Today I don’t run into Steven in the break room, and I’m concerned that I haven’t snagged his interest. When he joins a supervisor at a desk two rows from mine, I take off my cardigan and toy absently with the button at my dress’s neckline. Unfasten, fasten. Unfasten, fasten. I let my fingertips rest against my bare skin. I drag them lower. When I look up, he’s watching, and I gulp and smile and drop my face in shame.

A few moments later I glance through my lashes. He winks. I let him see me giggle.

All in all, it’s a decent show. I hope it works.

I work until 5:30, then go home to my dingy apartment, which shares a wall with the apartment of a single dad who has custody three nights a week. Sometimes I like hearing the squeals and laughter of his kids, but tonight they’re excited about going to the store to pick out Halloween costumes, and I hate them for their happiness and for my memories.

For our sophomore Halloween at the U, Meg made me dress up, the first time I’d bothered since I was ten. She went as a sexy nurse. I was a sexy teacher. The whole point of college costumes was the sexy, of course, and it worked. That night I got laid, and she met a boy who became her boyfriend. Kevin, I think. He was fine for a college boy, and I liked him. It only lasted three months, though.
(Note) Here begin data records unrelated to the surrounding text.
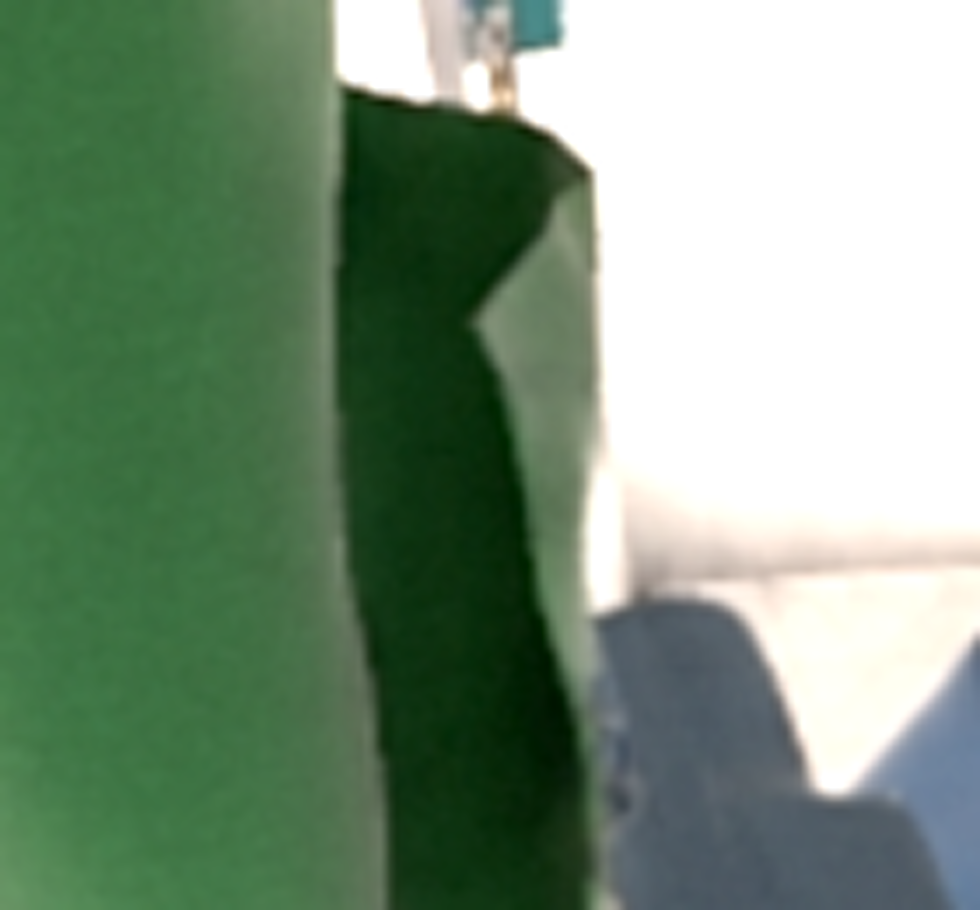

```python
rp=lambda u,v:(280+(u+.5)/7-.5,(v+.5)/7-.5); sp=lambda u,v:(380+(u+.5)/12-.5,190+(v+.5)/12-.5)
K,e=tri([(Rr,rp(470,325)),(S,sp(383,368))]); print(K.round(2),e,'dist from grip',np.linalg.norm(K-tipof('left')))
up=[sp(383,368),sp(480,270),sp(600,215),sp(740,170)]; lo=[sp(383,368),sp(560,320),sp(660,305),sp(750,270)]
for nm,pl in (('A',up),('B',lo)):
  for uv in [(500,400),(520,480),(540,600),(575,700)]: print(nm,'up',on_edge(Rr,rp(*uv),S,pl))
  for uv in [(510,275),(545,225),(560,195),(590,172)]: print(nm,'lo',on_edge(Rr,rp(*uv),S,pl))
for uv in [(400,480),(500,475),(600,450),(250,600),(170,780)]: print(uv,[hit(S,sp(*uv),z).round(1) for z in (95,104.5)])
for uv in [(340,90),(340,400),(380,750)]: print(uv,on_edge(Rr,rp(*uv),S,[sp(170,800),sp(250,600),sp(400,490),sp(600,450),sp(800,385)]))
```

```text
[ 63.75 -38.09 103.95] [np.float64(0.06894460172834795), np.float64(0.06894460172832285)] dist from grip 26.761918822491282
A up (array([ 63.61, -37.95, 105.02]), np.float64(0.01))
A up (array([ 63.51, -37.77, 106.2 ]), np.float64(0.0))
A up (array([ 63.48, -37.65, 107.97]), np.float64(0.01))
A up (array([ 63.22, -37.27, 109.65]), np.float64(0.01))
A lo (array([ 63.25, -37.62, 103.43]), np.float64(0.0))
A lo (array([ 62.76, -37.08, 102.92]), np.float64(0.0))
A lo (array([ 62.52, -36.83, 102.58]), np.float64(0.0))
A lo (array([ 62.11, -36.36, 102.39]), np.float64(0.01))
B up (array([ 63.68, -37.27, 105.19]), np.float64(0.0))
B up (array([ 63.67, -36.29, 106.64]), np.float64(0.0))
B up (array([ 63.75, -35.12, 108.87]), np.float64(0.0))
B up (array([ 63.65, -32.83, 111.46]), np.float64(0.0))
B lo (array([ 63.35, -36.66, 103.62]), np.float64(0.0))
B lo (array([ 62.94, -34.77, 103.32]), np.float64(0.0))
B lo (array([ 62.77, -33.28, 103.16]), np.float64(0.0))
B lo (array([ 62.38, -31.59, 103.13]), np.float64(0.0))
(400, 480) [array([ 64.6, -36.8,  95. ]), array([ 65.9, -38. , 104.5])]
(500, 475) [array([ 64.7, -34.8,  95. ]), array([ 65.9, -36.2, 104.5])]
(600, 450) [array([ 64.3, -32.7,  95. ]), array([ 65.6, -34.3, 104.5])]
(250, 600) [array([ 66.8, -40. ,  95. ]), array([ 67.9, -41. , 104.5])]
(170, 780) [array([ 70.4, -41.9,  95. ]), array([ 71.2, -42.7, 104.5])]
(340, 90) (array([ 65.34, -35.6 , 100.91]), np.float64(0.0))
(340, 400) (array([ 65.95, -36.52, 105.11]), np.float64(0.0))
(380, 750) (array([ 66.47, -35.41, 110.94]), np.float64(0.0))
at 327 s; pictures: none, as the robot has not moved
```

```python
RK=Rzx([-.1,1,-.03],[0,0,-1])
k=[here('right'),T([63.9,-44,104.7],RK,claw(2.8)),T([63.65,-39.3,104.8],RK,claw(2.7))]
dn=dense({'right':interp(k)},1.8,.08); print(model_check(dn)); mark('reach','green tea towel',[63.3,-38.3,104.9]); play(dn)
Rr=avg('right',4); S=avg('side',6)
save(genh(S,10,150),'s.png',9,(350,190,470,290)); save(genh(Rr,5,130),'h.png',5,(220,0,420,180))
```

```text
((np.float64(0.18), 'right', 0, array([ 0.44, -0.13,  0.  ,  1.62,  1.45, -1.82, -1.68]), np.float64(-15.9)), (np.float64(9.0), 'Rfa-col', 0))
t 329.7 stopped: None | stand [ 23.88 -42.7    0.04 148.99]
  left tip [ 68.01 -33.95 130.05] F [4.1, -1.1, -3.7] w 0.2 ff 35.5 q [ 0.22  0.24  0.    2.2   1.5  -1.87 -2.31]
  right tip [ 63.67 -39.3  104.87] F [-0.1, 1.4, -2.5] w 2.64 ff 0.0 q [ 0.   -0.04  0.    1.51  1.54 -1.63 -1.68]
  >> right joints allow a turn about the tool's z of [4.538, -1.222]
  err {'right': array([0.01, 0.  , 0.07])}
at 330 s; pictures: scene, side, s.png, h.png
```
Meg always fell hard and fast, and I was good at giving her the space for that. That was my role in her love life: to be there waiting when it all fell apart. To help her understand the logic of getting over it and moving on when she couldn’t see past her torrent of tears.

Her role in my love life was to encourage me to give each guy a chance. He’s nice! He likes you! He’s so cute! Most of my college dating was just to humor her. To try it her way for a little while. I liked the physical closeness, the sex, but I could never get to the part where you opened up to the other person.